Kul Bahadur Gurung, a senior official with the NMA, said climbers and their Sherpa guides were estimated to have carried at least 3,500 oxygen bottles this season. These bottles often get buried in avalanches or are abandoned on the mountain slopes at the end of the expedition.

“We appeal to climbers and Sherpas to bring back their empty bottles wherever possible as they can be refilled and used for the treatment of the coronaviru­s patients who are in dire needs,” Gurung said.

On Sunday, Nepal reported a daily increase of 8,777 infections, 30 times the number recorded on April 9.

The total caseload stands at 394,667 and 3,720 deaths, according to government data.

Many private and community hospitals in Kathmandu have said they are unable to take any more patients due to a lack of oxygen and canisters.
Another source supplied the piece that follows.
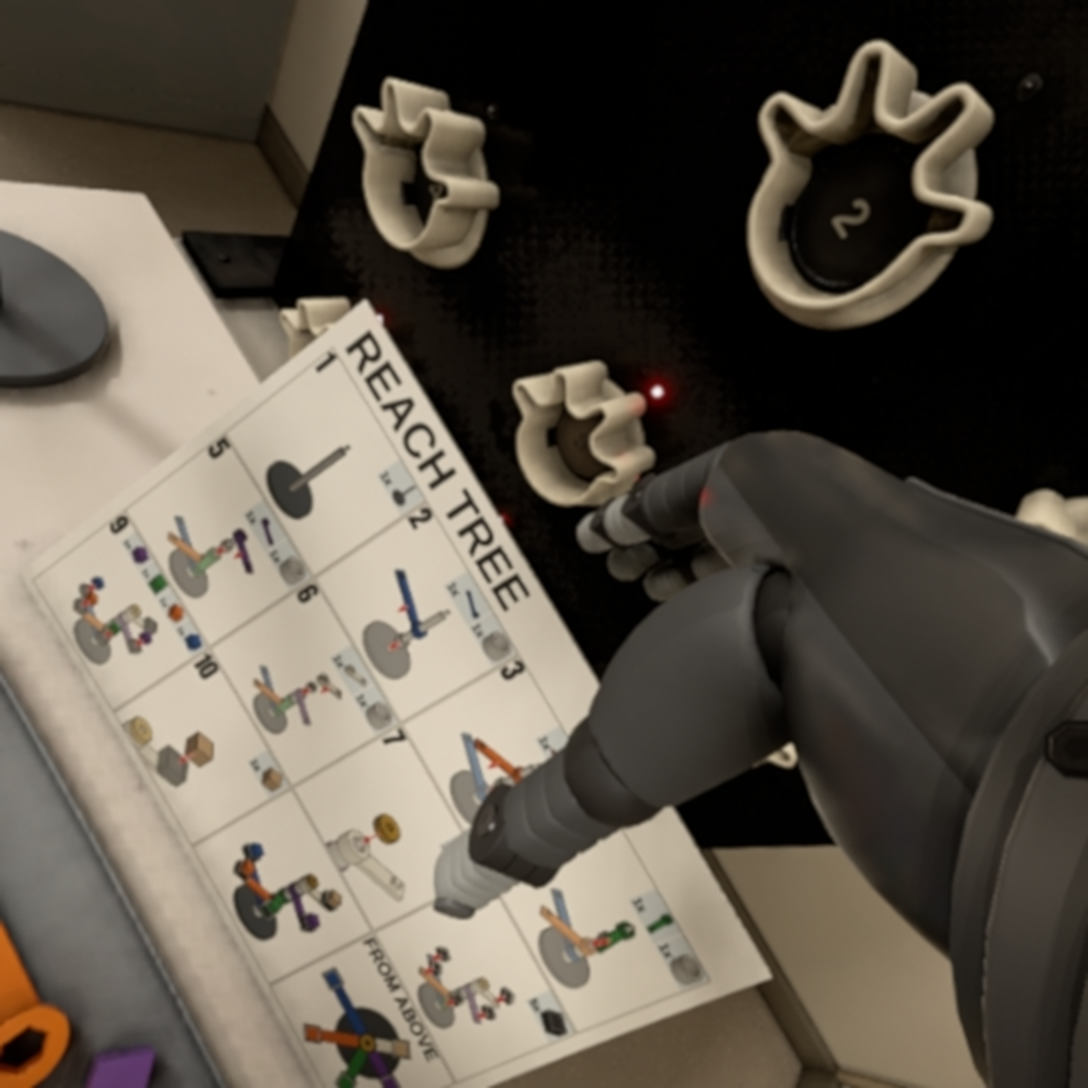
“We need about 25,000 oxygen cylinders immediatel­y to save people from dying,” Samir Kumar Adhikari, a health ministry official said.

“We also need oxygen plants, compressor­s and ICU beds urgently,” Adhikari said.

Nepal has asked China to send 20,000 cylinders, some of which will be airlifted to meet urgent needs.

China has pledged to provide oxygen cylinders, ventilator­s and other medical supplies.

Nepal has only 1,600 intensive care beds and fewer than 600 ventilator­s for its population of 30m with just 0.7 doctors per 100,000 people, according to Actionaid Nepal.